Народ приветствовал меня вставанием.
– Здравствуйте, садитесь, – произнес я.
Народ сел, гремя стульями. Наверное, это была единственная фраза за урок, которую услышали все учащиеся.
Нет, сначала, безусловно, установилась тишина. Единая, неразличимая масса выжидательно и изучающе уставилась на меня множеством глаз. И тут я допустил первую и фатальную для первого урока ошибку – я начал называть фамилии детей по списку журнала, чтобы отметить отсутствующих. В общем, шоу началось.
– Дымкова Таня.
Общий легкий смех.
– Я не Дымкова, а Дымкова.
– Хорошо. Дымкова.
– Я!
– Понял. Заматова.
Смех усиливается.
Недовольный голос: – Я не Заматова, а Заманова.
– Извините. Заманова.
– А чо вы фамильничаете? Я – Галя.
– Хорошо, буду знать. Заманова Галя.
– Нет меня. Ушла я.
Гоготанье.
– Кожин!
– Кто-то услужливо подсказывает: – Вообще-то его зовут Будильник! – Взрыв смеха.
– За Будильника ответишь! – злобно кричит какой-то толстенький парень, действительно похожий на будильник.
– Дзынь, дзынь, дзынь, – слышится в ответ.
Дикое ржание.
Дочитываю до конца список. Последняя безобидная оговорка в фамилии Шибалов вызывает у аудитории какой-то уж совсем несуразно гипертрофированный приступ хохота.
Простое зачитывание списка фамилий ввергло аудиторию в состояние, похожее на предсмертную конвульсию.

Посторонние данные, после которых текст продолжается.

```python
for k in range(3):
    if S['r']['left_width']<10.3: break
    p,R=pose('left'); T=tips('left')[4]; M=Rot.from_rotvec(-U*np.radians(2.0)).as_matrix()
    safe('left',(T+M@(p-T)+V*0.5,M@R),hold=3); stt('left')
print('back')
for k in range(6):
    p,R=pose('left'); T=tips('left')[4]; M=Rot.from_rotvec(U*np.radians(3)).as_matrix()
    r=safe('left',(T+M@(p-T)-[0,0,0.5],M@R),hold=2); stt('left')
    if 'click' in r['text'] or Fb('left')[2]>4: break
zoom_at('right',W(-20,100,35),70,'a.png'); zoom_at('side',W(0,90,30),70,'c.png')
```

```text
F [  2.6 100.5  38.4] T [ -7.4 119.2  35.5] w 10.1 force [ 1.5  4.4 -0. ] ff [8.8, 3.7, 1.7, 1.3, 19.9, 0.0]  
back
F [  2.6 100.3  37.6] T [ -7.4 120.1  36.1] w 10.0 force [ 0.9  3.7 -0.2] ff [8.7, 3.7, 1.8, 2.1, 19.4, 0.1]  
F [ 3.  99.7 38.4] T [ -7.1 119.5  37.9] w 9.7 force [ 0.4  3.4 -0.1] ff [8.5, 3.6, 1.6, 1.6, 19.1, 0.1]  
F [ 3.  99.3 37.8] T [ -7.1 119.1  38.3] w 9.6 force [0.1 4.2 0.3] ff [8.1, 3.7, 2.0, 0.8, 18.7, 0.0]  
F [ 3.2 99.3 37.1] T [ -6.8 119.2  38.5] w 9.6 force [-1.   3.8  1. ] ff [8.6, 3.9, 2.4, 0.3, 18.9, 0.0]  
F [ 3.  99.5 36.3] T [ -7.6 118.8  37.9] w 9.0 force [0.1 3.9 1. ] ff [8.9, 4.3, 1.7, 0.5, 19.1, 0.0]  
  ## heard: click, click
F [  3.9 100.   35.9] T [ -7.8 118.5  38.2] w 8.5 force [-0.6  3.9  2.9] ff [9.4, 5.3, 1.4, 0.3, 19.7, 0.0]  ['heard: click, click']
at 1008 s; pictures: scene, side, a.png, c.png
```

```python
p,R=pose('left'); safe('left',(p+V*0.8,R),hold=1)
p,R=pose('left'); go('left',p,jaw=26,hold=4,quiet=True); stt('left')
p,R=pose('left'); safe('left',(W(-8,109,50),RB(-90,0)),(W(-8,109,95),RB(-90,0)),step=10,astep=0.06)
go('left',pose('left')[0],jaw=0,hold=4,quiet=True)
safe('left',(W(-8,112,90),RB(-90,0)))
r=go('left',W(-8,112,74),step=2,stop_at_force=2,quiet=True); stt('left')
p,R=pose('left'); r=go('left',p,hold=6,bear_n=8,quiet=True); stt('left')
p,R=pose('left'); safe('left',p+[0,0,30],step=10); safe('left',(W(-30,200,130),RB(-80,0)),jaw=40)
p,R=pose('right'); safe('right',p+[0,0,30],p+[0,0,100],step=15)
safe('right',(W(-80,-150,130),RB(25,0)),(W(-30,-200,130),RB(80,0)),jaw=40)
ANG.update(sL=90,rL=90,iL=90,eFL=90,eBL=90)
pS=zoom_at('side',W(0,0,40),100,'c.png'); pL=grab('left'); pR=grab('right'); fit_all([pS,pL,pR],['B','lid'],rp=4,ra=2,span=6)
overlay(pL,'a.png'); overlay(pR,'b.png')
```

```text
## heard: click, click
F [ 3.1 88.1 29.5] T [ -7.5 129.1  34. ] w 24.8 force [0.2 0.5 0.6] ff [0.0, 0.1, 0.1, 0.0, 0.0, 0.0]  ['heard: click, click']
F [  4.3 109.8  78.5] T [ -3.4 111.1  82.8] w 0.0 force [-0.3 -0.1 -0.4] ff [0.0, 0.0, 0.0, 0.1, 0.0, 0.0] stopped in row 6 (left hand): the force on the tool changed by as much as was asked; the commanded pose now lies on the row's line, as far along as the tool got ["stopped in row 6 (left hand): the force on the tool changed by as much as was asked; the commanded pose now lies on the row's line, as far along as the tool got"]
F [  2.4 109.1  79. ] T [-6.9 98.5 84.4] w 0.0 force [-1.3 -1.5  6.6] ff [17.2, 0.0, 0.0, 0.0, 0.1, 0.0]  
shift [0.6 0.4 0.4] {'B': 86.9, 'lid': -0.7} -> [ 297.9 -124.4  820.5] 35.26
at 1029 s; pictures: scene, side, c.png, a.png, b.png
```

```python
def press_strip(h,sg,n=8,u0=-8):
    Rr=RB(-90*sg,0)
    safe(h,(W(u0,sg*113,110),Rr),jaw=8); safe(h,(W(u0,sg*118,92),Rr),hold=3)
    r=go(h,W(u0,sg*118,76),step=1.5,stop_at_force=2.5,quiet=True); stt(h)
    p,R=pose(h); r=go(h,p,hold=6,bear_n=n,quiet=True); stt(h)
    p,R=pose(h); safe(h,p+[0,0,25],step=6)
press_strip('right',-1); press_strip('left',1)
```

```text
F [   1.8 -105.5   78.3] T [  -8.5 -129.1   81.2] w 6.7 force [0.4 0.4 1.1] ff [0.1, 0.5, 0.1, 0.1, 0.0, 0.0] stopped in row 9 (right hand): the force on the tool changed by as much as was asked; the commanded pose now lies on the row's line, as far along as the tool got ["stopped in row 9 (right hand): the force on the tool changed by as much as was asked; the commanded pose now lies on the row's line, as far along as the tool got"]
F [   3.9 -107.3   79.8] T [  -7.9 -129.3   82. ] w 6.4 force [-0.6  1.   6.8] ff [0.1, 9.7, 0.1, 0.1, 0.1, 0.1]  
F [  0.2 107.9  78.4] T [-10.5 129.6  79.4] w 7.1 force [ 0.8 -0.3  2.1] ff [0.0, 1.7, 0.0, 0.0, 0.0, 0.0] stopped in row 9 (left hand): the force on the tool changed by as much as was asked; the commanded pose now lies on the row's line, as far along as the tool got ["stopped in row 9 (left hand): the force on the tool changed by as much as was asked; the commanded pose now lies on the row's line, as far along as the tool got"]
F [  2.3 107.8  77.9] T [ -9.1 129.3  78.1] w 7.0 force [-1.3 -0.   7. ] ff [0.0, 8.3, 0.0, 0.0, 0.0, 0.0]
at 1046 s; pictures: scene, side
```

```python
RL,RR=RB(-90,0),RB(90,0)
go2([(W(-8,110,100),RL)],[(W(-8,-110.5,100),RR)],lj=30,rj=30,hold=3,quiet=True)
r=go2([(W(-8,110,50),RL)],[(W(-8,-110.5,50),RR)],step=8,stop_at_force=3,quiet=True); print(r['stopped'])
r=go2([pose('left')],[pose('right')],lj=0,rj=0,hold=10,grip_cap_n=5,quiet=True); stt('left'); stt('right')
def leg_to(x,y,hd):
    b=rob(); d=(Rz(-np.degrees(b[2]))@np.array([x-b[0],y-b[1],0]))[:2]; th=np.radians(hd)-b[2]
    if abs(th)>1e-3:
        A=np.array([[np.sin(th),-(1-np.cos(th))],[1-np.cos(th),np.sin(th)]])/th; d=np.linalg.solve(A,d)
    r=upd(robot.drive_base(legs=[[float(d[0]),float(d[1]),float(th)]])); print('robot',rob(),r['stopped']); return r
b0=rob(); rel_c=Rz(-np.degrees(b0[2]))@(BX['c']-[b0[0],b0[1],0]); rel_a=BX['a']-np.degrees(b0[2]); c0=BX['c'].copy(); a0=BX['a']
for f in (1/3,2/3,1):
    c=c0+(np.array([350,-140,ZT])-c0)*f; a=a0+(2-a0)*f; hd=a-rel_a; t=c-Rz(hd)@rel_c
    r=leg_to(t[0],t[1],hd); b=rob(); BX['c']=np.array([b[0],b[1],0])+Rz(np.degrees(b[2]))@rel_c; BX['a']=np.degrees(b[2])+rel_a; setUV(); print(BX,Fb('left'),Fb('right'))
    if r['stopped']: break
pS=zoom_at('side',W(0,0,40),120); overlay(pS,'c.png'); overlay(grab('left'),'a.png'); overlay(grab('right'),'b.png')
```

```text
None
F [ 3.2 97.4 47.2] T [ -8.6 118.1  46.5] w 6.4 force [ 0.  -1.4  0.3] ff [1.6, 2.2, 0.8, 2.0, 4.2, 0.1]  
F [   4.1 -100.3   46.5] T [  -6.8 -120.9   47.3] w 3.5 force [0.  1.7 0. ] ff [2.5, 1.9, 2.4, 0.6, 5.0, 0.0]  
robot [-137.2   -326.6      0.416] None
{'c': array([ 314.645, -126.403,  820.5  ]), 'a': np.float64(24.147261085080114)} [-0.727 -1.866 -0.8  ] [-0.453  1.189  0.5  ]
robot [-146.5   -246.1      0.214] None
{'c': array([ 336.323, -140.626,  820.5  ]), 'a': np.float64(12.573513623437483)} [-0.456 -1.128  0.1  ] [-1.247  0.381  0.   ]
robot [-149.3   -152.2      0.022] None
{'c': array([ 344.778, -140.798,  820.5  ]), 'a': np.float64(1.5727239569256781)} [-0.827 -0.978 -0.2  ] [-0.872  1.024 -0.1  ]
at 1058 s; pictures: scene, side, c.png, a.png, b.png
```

Я беспомощно и затравленно озираюсь.
Из всей этой массы вдруг выделяется первое человеческое лицо. Это единственное лицо, которое не смеется, а жалостливо смотрит на меня. Это знакомая мне Люся. Как-то я при перекличке ее и не заметил.
Наличие в этом многоголовом гогочущем чудовище знакомого человека мобилизует меня.
– А ну тихо! – ору я. – Ничего смешного и нет. Правда, Люся?
– Правда, – кивает Люся, явно польщенная тем, что я наконец-то узнал ее и обратился к ней за помощью.
– Она у нас дура, – комментирует сидящий за ней Будильник, а затем, для внесения вклада в общее веселье, добавляет: – У нее не все дома, и у нее отец мать убил!
Общий смех обрывается, но Будильник не понимает, что сказал что-то не то, и продолжает ждать заслуженных оваций.
Я не нахожу для него вслух произносимых слов и приказываю:
– Открываем тетради и пишем число – первое сентября.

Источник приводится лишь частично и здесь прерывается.